Blerp & Minsh: layering the web

 Posted by (Visited 10579 times)  Game talk, Misc  Tagged with: , , ,
May 132009
 

Blerp, a new property of the RocketOn folks, is a new social network with a twist. RocketOn, like Weblin, is a plugin that lets you layer stuff on top of the web. It was for avatars and MMOs, but now it’s been repurposed as a way to annotate the web. You get a frame around your browser that lets you drop text, pictures, and so on on various webpages. People you are linked to get to see the annotations, and you can slurp your networks from Facebook, twitter, etc. Blerp’s just opened its alpha, so check it out here.

Minsh is a little different; it adds a virtual worldish layer to Twitter by representing the people you follow as fish. They use little chat bubbles to tweet, and you can click directly on them to reply. I suspect that using this tool will drive users further towards synchronous use of Twitter… It’s in closed alpha, but here’s a video:

  10 Responses to “Blerp & Minsh: layering the web”

  1. I’ve already read about Blerp, I was hoping to get your musings on the concept, Raph. Do you see this concept (annotating the Web) ultimately succeeding to reach mass-appeal? Or will it merely carve out a niche community like so many other community-oriented sites?

  2. I think annotating the web has great promise. But I think the main value in the annotations may lie in serendipity and in following people whose opinions you care about. Serendipity is well-served by Blerp. Following people, less so; you really want that stuff aggregated, not have to chase it down. Would you rather find my thoughts about Blerp here, or as an annotation on Blerp’s website? I suspect if you found them on Blerp’s website, you would think it was cool, but if you were actively following, you’d rather see them via a feed of some sort: RSS, Twitter, Facebook, something. Now, Blerp may offer that as well, but at that point, the value-add is a lot less.

    Public annotations are more interesting in a lot of ways, I think. Like what happens when Yelp reviews are stuck on the actual restaurant website?

  3. Hey Raph!
    Thank you very much for this blog post :))
    We will create a fish for you so that you can try Minsh!

  4. there was a full on wired hyped yellow stickies vc based company during web1.0.

    tried it once. then uninstalled it
    i cant remember the name..

    c3

  5. i <3 this http://3dmailbox.com type stuff.

    now i have http://cornify.com , http://drawhere.com , http://firef.ly , and blerp on this blog i’m playing around with: http://thedragondrop.com

    “don’t hate the layer, hate the lame!”

  6. Hi Raph,

    Thanks for covering us. I noticed your comment below. Good point about the feed. We’re actually implementing a feed on Blerp now, and it will tie into your Twitter, Facebook, MySpace and other social network feeds. The feed will show all your friends’ blerps. I agree, the feed element is critical so you don’t have to chase down the blerps you care about.

    Steve
    CEO of RocketOn

  7. Excellent, Steve! 🙂

  8. When I tried Weblins, I didn’t like them. I found them creepy. I’m not sure why.

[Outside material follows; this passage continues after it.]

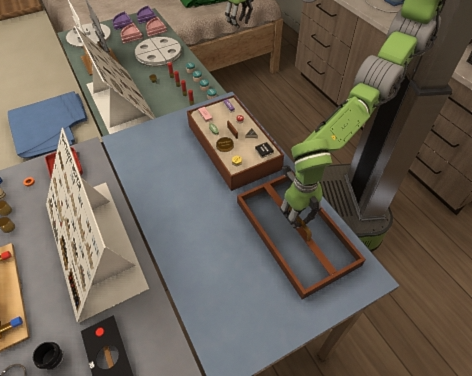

    Years ago when I was about 13, this is ancient history, we didn’t have the Internet or anything like that. We had these goofy teen magazines and stupid school-approved magazines from Scholastic that just cried out to be marked up with metadata, metacommentary, meta caricatures.

    So one of our favourite things to do was to take these magazines with the insipid teens in them and mark them up, put balloon dialogues out of them, make them seem like they were teachers saying hilarious things, etc.

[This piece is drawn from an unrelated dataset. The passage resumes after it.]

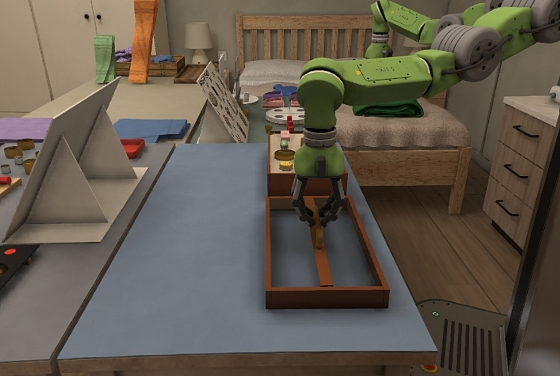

    And naturally when we were caught with this meta-commentary we were severely punished in detention after-school, and perhaps rightly so, although it didn’t deter us.

    There’s something about a meta-layering to media that brings out that sort of pranksterish teenage behaviour — it’s what you see in backchat in SL meetings when a person is in voice, and everybody else is reacting in text.

    The people on the page can’t enter into a dialogue with that meta stuff unless they join too. And of course they can’t block it.

    Ultimately, it will be hard to get away from a feeling of defacement or graffiti on this, even though of course the cool kids will hype it as the latest ne plus ultra in social media activity. I wonder if it will catch on…

    Like Wikipedia, it will likely first fill up with sectarian leftist critiques of evil capitalist corporations and media magnates and politicians, etc. — by anonymous people who themselves don’t have to answer for those kinds of statements.

    So, rather than make the web more immersive, it just seems like the Internet Fuckwad theory goes real-time and maybe 2-D or 3-D, and far from becoming immersive, it becomes just obnoxious.

    But I could be wrong. I’ll certainly check it out.